Xennials are not a thing, huh?
To that I say: “bullpucky”

According to this article, the idea of the Xennial generational cohort is all just a sham. I beg to differ.
“Over the last month, the internet has embraced the idea that there’s a generational cohort of people born in 1977 through 1983 that should be labeled “Xennials” (half Generation X and half Millennial).”
Actually, the concept of this generational cohort was first talked about in Slate’s 2011 article dubbing the cohort as “Generation Catalano”. However, it was in 2015 when most caught on to the idea, as the “Oregon Trail Generation”.

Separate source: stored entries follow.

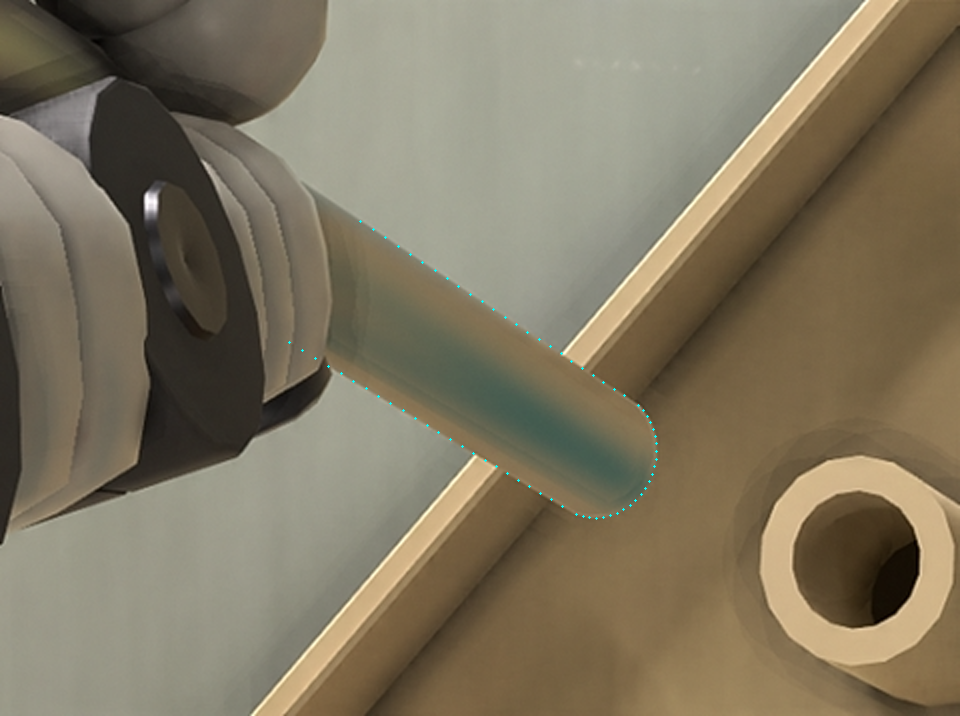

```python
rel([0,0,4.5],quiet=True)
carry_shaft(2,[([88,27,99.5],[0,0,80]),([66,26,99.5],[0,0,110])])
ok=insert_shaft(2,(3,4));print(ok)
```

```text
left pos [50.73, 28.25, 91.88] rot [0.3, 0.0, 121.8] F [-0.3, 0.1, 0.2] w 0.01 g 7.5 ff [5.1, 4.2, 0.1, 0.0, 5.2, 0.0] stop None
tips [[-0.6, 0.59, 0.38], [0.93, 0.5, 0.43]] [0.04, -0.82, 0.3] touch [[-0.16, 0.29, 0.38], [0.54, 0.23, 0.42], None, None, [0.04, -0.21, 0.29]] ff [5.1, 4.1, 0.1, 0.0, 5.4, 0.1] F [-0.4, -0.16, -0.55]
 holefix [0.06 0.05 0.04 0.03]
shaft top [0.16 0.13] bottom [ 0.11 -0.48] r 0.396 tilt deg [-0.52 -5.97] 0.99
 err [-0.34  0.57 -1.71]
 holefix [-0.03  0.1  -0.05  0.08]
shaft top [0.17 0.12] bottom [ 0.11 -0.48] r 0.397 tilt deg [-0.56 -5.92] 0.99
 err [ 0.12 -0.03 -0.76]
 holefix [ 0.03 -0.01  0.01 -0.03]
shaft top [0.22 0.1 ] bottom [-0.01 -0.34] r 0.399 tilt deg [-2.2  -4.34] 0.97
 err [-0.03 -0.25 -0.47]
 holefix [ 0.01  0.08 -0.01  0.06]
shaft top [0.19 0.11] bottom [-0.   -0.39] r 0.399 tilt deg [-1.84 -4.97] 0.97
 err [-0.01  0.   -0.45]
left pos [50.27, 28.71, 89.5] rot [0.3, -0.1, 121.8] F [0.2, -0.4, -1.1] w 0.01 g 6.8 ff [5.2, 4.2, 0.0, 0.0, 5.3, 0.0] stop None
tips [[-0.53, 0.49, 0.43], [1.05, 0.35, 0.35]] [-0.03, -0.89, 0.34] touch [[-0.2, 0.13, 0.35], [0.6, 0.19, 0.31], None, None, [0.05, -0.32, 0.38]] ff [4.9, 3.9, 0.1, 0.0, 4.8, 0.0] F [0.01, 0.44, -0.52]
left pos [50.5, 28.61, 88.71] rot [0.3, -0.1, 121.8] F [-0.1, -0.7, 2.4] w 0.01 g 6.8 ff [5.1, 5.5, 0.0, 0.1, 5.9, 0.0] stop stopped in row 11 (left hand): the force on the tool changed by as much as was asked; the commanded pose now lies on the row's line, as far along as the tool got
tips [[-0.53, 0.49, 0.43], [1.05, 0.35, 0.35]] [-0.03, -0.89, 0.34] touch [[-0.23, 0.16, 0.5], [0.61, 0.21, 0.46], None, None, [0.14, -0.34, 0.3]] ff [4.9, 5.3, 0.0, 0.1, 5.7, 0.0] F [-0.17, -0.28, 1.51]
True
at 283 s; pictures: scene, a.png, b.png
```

“To start with, what makes a group of people a generational cohort is what happened when they were coming of age, essentially during their teenage years…The talk about Xennials today is more about what they are experiencing now, in their late-20s and early-30s. It’s more about life stage than generational cohort effects.”

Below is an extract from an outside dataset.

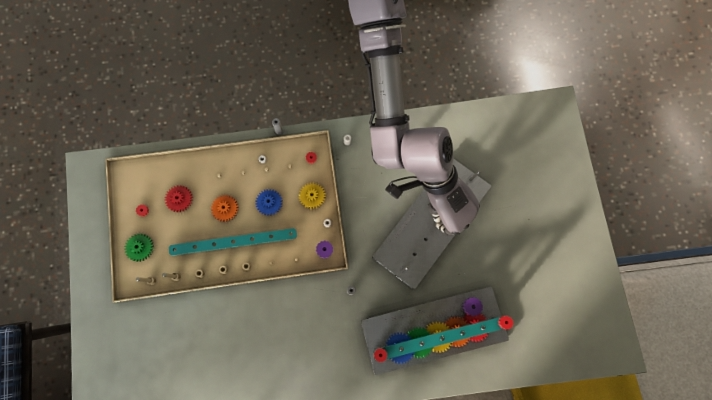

To start with, Xennials are between the ages of 34 to 40, not “late-20s and early-30s”.
Xennials are very much define by our coming of age, not our life stage. As I like to say: we grew up *with* the internet (as in it aged along with us, as if it were are classmate per-say). Let’s not forget Xennials literally invented social media. We had a “AOL adolescence”, our teenage years were filled with War on Terror and our first jobs or the pursuit of one was defined by the Great Recession.
It’s important we recognize the Xennial generational cohort because of its uniqueness. We lived and helped mold our culture’s transition from the analog to digital, all while the rest of the institutions and world around were up in metaphorical flames.